Buyers are asking AI assistants which software to buy. I wanted to know whether that changes who gets recommended, so I measured it instead of guessing.
Nine B2B SaaS companies across five categories — project management, product analytics, help desk, knowledge base, CRM. For each one I generated five decision-stage buying questions, ran them through an AI assistant with live web search enabled, and recorded every product named in the answer.
The spread was much wider than I expected.
| Visibility | Company |
|---|---|
| 100% | Missive — shared inbox (named in every answer) |
| 80% | Linear — project management |
| 60% | a Gmail-based CRM |
| 40% | an open-source analytics tool |
| 20% | a knowledge base tool |
| 0% | four companies, across four different categories |
I've named the two strongest performers and anonymised the rest. Publishing a list of companies that scored badly seemed like a hostile thing to do to businesses that never asked to be measured.

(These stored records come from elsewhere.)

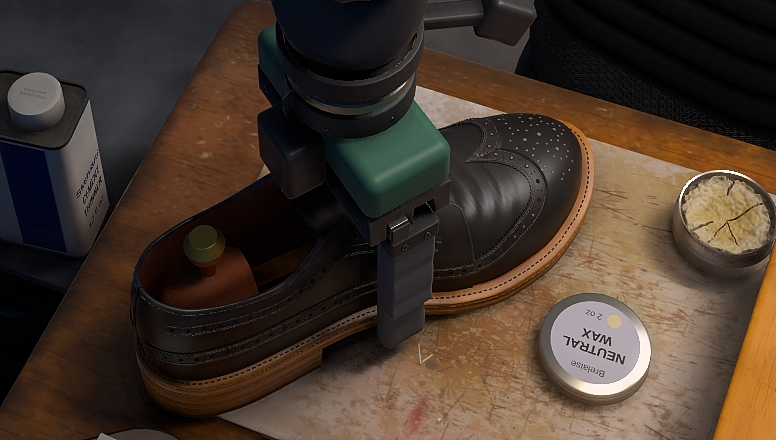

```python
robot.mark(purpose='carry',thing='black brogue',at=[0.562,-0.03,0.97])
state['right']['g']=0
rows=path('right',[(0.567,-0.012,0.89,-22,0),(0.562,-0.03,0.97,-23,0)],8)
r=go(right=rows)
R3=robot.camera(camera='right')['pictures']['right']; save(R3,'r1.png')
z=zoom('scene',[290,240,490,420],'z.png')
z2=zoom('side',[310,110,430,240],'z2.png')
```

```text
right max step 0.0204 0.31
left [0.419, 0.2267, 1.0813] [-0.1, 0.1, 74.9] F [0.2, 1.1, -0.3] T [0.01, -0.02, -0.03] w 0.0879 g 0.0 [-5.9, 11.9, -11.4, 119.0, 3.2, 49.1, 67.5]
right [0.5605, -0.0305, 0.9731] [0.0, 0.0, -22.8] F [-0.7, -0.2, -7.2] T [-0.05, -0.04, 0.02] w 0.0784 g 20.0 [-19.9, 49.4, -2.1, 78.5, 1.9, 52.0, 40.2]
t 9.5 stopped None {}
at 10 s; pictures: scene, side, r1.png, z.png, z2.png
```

Four of nine were not named a single time across five buying questions in their own category. Not ranked low. Absent.
There's very little middle. Established companies with years of accumulated content and third-party mentions score high. Newer challengers — including ones with real products, real customers, and well-optimised comparison pages — score zero.
This is not a gentle ranking penalty. In traditional search a challenger sits on page two. In an AI answer there is no page two. You are named or you are not, and four of these nine simply were not.

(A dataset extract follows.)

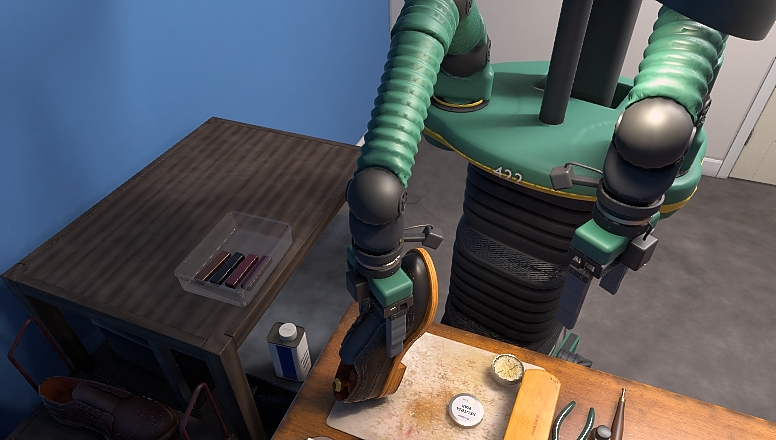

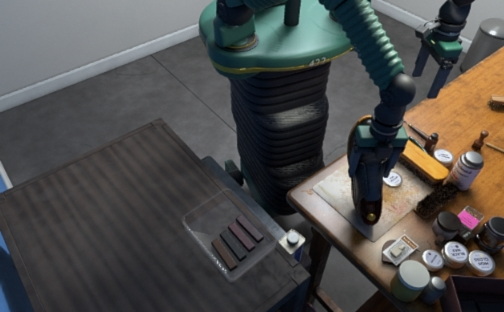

One company — an open-source analytics tool — had its own website cited as a source in 5 of 5 answers, and was recommended in 2.
The assistant was reading their documentation to learn about the category, then recommending competitors.

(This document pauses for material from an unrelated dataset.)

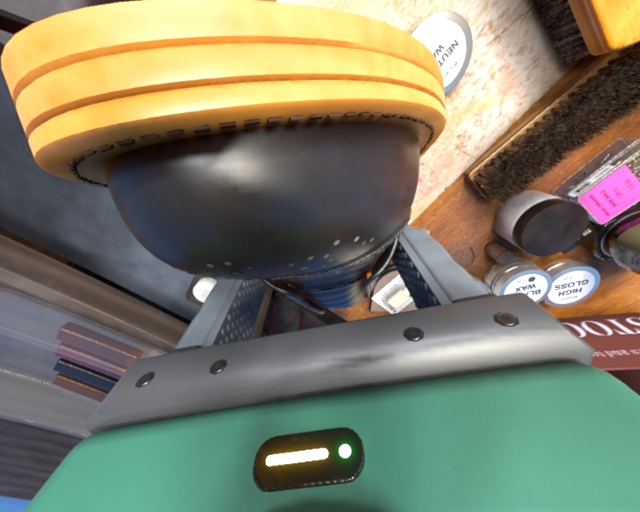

Their content is doing the work of educating the model, and someone else is collecting the recommendation. I've started calling this the citation–recommendation gap, and it showed up repeatedly:
Being the page AI reads is not the same as being the answer AI gives. Those are different problems and probably need different fixes.
Reasonable objection, so I tested it. I re-ran one company at 25 questions instead of 5. Visibility was 0% both times — same result, five times the sample.
That's one company, not a proof. But it's evidence the small sample isn't just noise, and it's cheap enough that anyone can replicate it.
Open an AI assistant and ask the question your best customer would ask right before choosing someone in your category. Not "what is a CRM" — something like "best CRM for a 10-person sales team that lives in Gmail."
Count the companies it names. Check whether you're one of them.
That's a 30-second version of what I did, and for four of these nine companies the answer would have been genuinely unpleasant.